その様をみとめた彼女は幸せそうに口元を緩めて、またにっこりと笑った。私のさかしまな感情を向けられることがそんなに嬉しいものなのか、心の有り様に付けられる値段は難しい。 無遠慮に頬へ触れてくる、つめたい掌。抱きしめられる。人の感触、匂い、重み、温度。そのすべてが私に寄りかかってくる。小さく、柔らかい少女だった。 初対面のくせにあまりに弁えのない態度。普段の私なら疎ましいと突き放すだろう。なのに、どうしてか、その腕を振り払おうとは思えなかった。受け入れてしまった。 ……だれかがこんなにも近くにいることを許したのは、いつ以来だろう。
「……いただきます!」
恍惚とした表情で、彼女は私を見つめている。私も彼女を見つめている。二つの世界が、美学が、重なり合って、ぐるぐると回り出す。 「ええ、どうぞ」 ここにいる間、自ら選んでなにかを所有することはなかった。与えられるがままで生きていた。
とくに不自由もなかったので、それでもよかった。望みなんてなかった。なにもかも、捨て去っていたから。 それでも、私はたしかに今、私の意思で、この少女を「選んだ」のかもしれない。 空のままだった心に、すこし質量が伴った気がした。 青春を、人生を、取り戻したいとは今更思わない。けれど、あなたのことは欲しかった。かわいい、人のかたちをした、きっと人ではない少女。

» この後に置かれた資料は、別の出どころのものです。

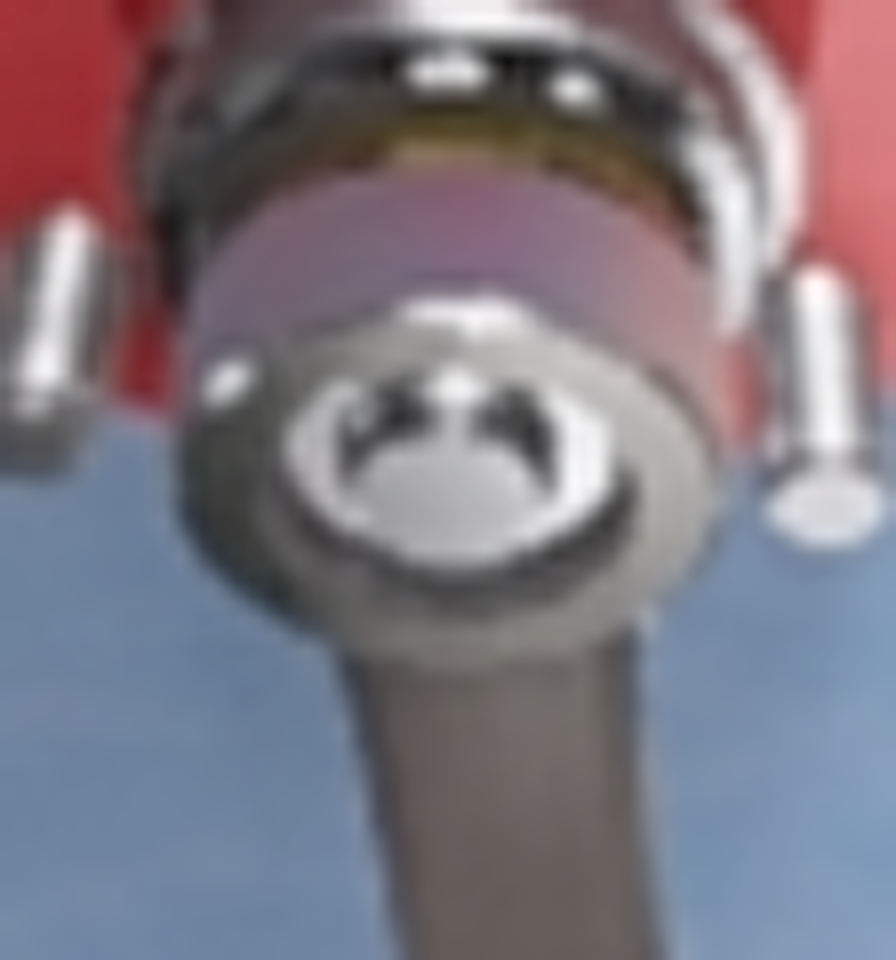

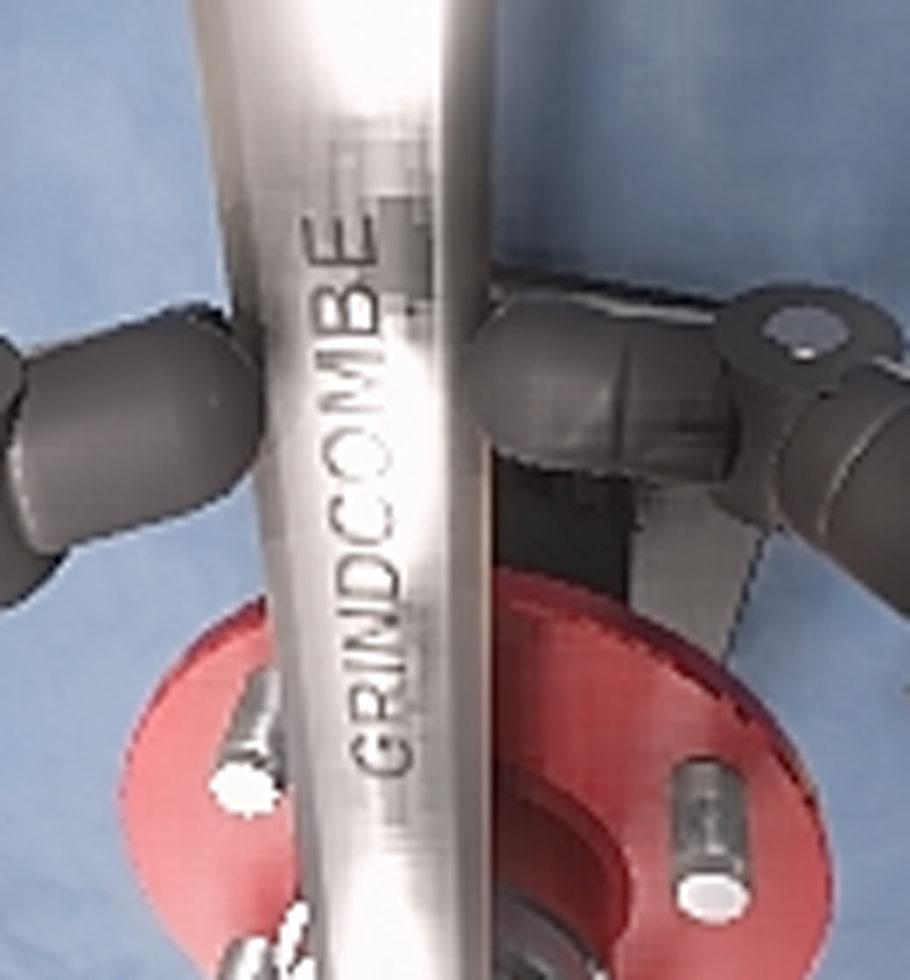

あなたが私のこの眼を食んで、満たされると言うのなら。 今日からあなたは、私のものです。 ♡ 少女は強く、私の手を引いた。走り出す。どこまでも続きそうな長い廊下、どうなったっていいと思った。自分と同じくらいの体格の背中を追いかける。夢の中にいるようだった。不思議と、誰の声もしなかった。誰ともすれ違うことはなかった。

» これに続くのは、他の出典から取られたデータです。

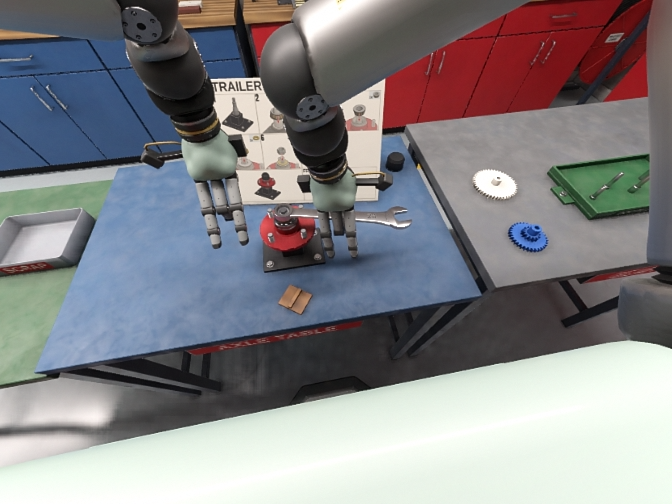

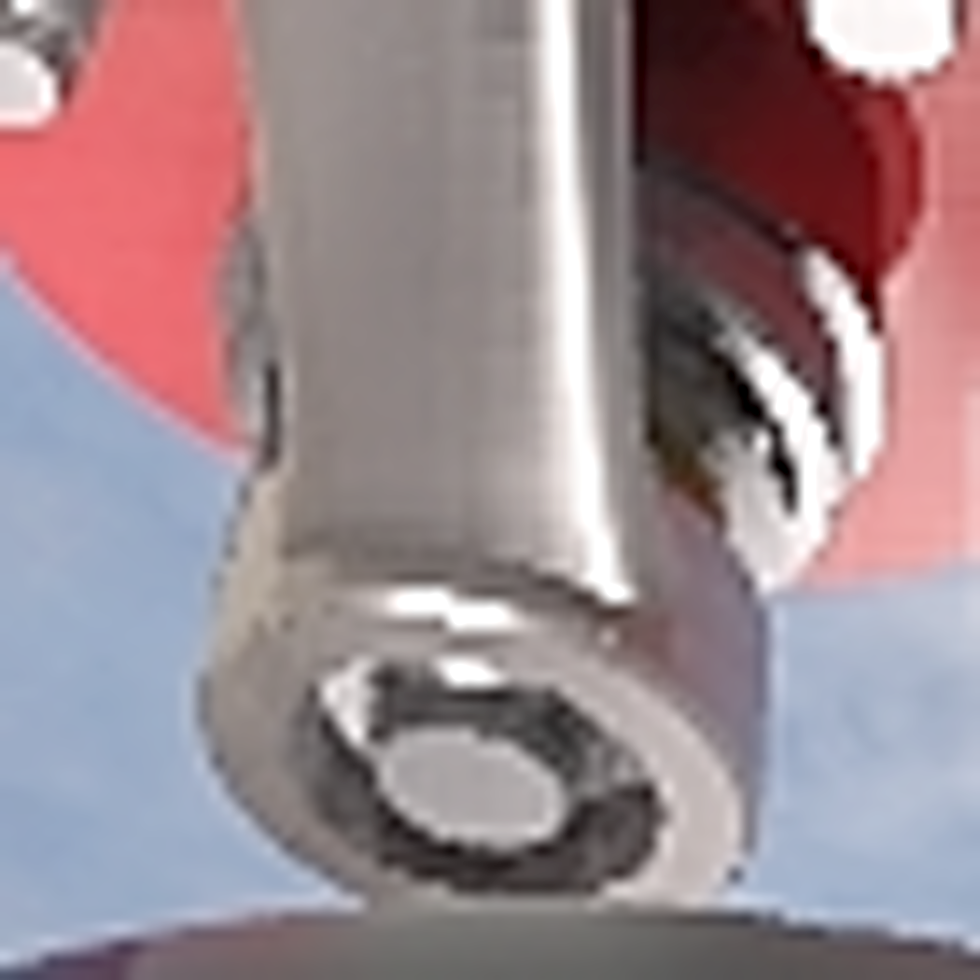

誰も知らない。一秒先を越える、今など決して永遠にはならない。私たちは、私たちだけが、光の中にいた。目も綾な風景たち、さようなら。 さようなら。 ♡ 晴れて、私は両親のもとへ帰ることができた。 というよりも、奇怪なことに、気が付いたら自分の家の前にいたのだ。八年ぶりに見る景色。変わっているようで、なにも、変わっていなかった。私がここにいることは、みとめられていいような気がした。視力を失った片方の眼。狭まった視界が、半分しか見えなくなった空が、あの出来事が真実であると、告げている。

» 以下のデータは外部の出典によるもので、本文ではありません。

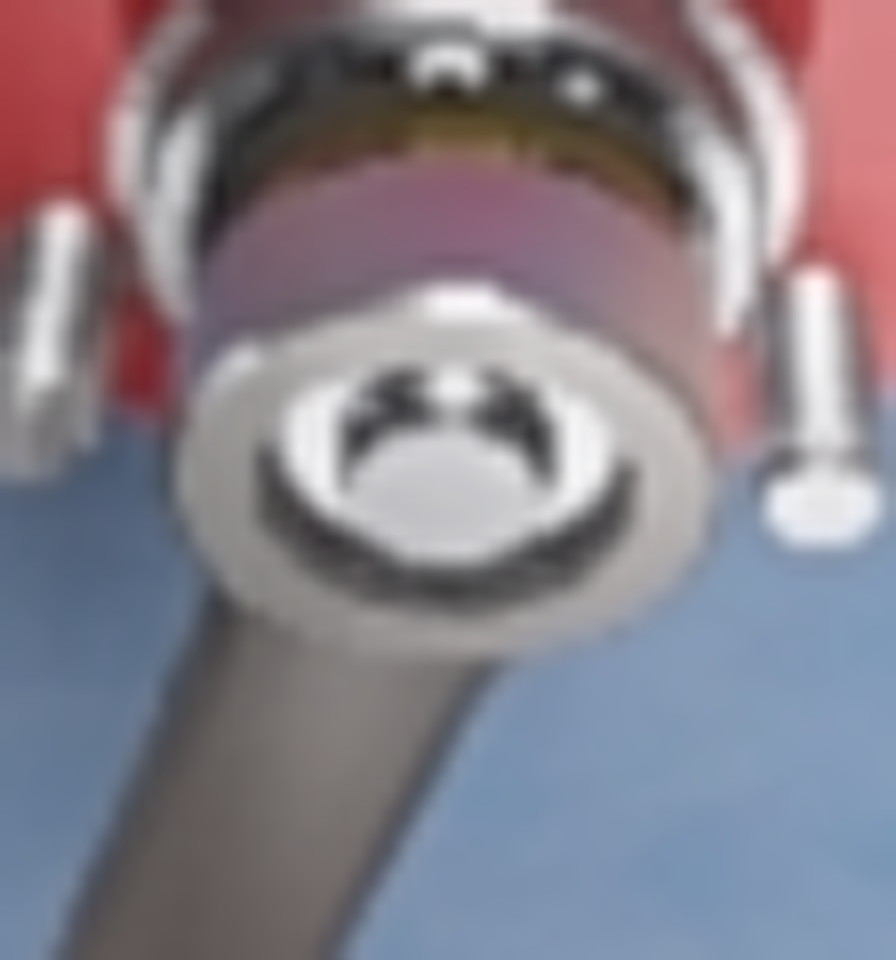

チャイムを押すと聞こえてきた、懐かしい足音。玄関の扉が開く音。 父も母も、泣きながら私の無事を喜んでくれた。こんな私には勿体ないほど、優しい言葉をかけてくれた。ありがとうありがとうと、虚空だか神様だかに何度も手をあわせ、頭を下げていた。 左目を覆う眼帯については、病気のせいで目が見えなくなってしまったのだと、嘘をついた。これも私の健康と、奇跡と引き換えに、神様がお与えになった試練なのだと、適当に彼らの納得してくれそうなことを言っておいた。両親はひどく悲しそうな顔をしたが、それでも私が完治してよかったと、励ましてくれていた。本当に本当に、どこまでも、善良すぎる人たちだった。 その日の晩、テレビをつけると、火災事故のニュースが流れていた。こんなにおめでたい再会の日には、あまり見たくない類の話題だ。チャンネルを変えようと、リモコンを探す。 建物内部にいた全員が死亡……悲痛な顔でキャスターが告げている。私は、見まいとしていたはずなのに、画面に映し出されていた写真に、釘付けになってしまった。 そして、目を疑った。 夢であって、ほしかった。部屋が冷たくて、指の先が白くなっている。意識をしっかり掴んでいないと、倒れそうだ。破裂する。息が詰まるのをどうにか堪えて、顔を上げて、目の前を捉える。 液晶に広がった光の粒。睨みつけるように、凝視した。 事故が起きる前の写真。綺麗な白い建物。 それは、偶然にも……。
そう、偶然なのだ。偶然、私が八年ものあいだ閉じ込められていた、あの施設の外観を、していた。 「伽音……」
十五歳。私は初めて、この現象の……彼女の名前を、呼んだ。